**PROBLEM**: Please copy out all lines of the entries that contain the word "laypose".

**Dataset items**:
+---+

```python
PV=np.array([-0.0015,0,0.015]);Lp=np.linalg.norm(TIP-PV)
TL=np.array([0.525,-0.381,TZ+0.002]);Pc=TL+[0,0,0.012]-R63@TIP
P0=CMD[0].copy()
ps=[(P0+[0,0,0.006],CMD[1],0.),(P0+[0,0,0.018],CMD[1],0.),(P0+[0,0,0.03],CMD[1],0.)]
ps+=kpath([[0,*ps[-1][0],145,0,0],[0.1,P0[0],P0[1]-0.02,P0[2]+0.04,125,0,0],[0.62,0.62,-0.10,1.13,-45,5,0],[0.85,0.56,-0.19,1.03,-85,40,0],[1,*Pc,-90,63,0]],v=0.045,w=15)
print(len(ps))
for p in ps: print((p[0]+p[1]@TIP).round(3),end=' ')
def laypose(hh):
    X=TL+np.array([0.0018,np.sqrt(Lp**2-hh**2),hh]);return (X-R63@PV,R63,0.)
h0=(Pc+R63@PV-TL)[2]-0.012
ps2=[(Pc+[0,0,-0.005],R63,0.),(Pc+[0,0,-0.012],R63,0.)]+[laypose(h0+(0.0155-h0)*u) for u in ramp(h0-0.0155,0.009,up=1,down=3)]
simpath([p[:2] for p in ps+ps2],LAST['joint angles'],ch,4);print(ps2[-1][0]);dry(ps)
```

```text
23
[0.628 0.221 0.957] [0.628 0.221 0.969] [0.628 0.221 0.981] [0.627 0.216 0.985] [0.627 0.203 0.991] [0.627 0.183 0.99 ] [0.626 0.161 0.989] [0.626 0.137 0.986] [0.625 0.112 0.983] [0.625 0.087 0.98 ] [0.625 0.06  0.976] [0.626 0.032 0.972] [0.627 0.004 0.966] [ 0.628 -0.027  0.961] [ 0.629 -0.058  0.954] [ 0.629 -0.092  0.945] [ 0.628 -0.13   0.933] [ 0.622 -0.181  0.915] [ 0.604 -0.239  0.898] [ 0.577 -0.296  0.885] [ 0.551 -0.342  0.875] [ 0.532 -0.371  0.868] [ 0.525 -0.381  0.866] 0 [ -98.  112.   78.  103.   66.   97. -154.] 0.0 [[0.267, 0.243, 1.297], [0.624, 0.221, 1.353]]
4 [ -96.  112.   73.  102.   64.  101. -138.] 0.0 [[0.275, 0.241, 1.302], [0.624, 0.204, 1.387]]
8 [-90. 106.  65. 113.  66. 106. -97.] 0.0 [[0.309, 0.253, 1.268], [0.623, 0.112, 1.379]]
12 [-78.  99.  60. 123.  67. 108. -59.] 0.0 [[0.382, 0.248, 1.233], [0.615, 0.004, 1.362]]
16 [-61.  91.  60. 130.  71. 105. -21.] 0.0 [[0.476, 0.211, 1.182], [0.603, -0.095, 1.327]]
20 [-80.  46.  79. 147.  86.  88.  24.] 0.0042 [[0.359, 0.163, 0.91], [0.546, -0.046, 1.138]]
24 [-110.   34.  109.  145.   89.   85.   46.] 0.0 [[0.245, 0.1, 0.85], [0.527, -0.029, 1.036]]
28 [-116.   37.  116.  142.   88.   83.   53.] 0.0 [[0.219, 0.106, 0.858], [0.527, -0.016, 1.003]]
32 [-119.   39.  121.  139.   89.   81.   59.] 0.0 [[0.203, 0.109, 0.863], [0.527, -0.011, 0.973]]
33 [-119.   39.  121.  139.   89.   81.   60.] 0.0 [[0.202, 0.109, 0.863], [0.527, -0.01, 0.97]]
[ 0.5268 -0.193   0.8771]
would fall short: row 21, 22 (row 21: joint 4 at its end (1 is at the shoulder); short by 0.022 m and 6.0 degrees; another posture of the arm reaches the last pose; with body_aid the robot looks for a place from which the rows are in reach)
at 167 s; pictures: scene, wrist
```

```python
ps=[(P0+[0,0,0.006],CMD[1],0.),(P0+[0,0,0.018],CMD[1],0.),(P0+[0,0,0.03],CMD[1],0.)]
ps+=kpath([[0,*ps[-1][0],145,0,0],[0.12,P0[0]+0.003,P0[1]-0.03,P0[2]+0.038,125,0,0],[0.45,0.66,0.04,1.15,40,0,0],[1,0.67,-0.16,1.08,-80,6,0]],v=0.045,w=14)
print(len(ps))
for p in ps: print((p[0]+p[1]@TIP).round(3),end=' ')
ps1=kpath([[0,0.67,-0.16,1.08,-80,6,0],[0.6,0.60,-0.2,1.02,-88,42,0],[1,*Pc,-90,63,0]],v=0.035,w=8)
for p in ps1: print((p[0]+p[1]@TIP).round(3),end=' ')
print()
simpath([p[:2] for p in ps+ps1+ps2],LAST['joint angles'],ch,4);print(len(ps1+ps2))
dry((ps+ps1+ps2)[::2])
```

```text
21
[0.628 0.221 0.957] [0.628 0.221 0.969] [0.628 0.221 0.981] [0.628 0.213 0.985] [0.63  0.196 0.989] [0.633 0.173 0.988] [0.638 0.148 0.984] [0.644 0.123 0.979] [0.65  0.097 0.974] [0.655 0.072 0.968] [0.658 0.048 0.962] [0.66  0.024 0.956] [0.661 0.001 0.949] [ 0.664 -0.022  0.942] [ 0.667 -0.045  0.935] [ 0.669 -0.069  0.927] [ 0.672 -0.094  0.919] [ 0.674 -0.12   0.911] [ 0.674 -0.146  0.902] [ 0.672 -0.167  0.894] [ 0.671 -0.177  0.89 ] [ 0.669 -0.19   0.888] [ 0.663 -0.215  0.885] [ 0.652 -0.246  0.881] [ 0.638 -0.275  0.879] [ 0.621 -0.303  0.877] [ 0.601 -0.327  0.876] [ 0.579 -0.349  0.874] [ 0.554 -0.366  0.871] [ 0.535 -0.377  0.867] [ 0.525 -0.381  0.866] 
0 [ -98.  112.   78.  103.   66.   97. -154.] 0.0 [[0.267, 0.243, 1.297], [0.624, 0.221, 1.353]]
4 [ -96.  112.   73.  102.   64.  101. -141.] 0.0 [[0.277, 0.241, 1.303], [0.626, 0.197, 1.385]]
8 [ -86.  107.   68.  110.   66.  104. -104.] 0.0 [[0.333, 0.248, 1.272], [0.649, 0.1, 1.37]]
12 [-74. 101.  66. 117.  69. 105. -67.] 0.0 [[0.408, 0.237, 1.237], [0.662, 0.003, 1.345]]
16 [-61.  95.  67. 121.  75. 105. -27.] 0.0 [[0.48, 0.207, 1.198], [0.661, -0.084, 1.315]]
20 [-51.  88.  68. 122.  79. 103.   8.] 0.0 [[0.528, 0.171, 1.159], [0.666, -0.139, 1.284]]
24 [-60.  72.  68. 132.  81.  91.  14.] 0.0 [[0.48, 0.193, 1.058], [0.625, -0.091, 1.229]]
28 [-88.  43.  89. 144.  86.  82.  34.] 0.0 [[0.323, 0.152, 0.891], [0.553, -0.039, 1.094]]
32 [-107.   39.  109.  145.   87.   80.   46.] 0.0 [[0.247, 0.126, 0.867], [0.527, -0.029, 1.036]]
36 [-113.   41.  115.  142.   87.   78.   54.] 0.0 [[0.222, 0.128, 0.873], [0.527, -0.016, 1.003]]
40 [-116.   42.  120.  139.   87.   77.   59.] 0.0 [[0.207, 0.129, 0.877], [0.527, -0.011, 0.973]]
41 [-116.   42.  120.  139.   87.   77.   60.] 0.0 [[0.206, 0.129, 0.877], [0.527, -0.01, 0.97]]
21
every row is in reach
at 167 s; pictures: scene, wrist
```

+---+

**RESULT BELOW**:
def laypose(hh):
ps2=[(Pc+[0,0,-0.005],R63,0.),(Pc+[0,0,-0.012],R63,0.)]+[laypose(h0+(0.0155-h0)*u) for u in ramp(h0-0.0155,0.009,up=1,down=3)]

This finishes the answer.